The transvestite behind the counter at Moonlight Venus named a price for a room that was outrageous, halving it when Kit turned away, and halving it again when he reached the door.
“We don’t get much call for all-nighters,” s/he said, adjusting a flowered kimono.
Kit kept his comments to himself and went to check a cluster of back-lit photographs on the wall. There were twenty-five photographs, each showing a different room. The ones lit were free. He could have a room draped in black satin, red velvet, silver rubber, or ivory coloured faux fur. Two of the rooms were old school/high concept, one mirrored on all four walls, its ceiling and floor, the other done up like a stage set from Casablanca, complete with miniature grand piano.
The final room on offer was the one Kit chose. It was pink, had a school desk, and came with a free pair of fluffy handcuffs. Other than that, it looked relatively normal.
Barely large enough to qualify as a real room, the box-like space Kit rented for the night offered a double bed, a video screen, and—a nice touch—a kettle, a black lacquered tray, and two incredibly delicate tea cups. Three condoms and a pack of what claimed to be obstetrical wipes were hidden inside a Hello Kitty box next to the kettle.
The handcuffs hung from a hook above the bed. They were sealed into a plastic bag and came with a little note asking that the cuffs be used in a manner that was both thoughtful and safe. Consent is mandatory, said the note.
On the back of the door were two other notes. The first announced that Moonlight Venus had been licensed, under the Entertainment & Amusement Trades Control Law (Revised), the second reminded patrons that criminal gangs were forbidden to block book hotels.
Having unpacked and then repacked both leather cases, to see exactly what was in each, Kit tried to sleep, wrapping himself in a sheet and dimming the lights; but sleep was difficult to find, largely because the couple in the room next door were obviously new to each other and still excited.
Cardboard-thin walls left little to the imagination, from rising moans that became shouts to the slap of flesh against flesh and the laughter of release.

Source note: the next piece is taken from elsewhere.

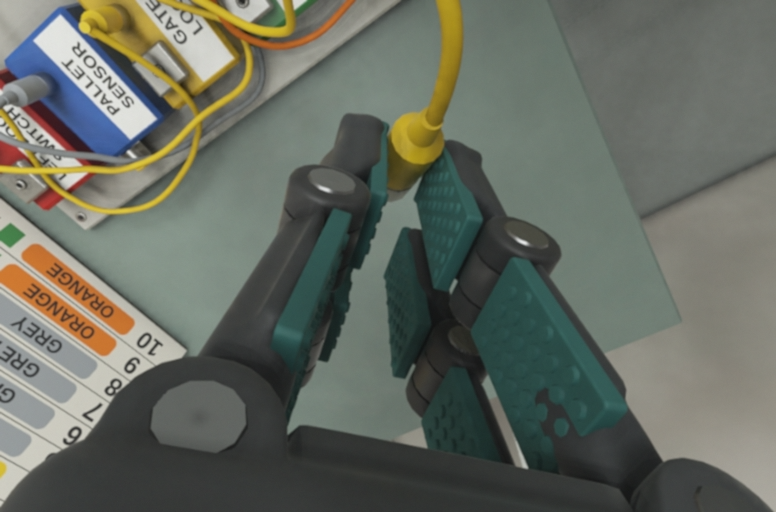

So Kit listened for a while and let his thoughts wander, none of them being important enough to be dragged back for questioning. Technically speaking, he was fucked; how much thought did it take to work that out?
His wife was dead, not that anyone but him seemed to consider she was his wife. His bar was burned. His friends had turned into strangers. He would like someone to blame, but was afraid that if he examined that thought too hard he’d discover the someone was himself.
Couples came and went, with a peak at just after midnight and another at around four, when some of the hostess bars closed. Pretty soon the noise of people making love, having sex, and sometimes just talking to each other blurred into the background, became familiar, and finally slipped out of Kit’s mind altogether.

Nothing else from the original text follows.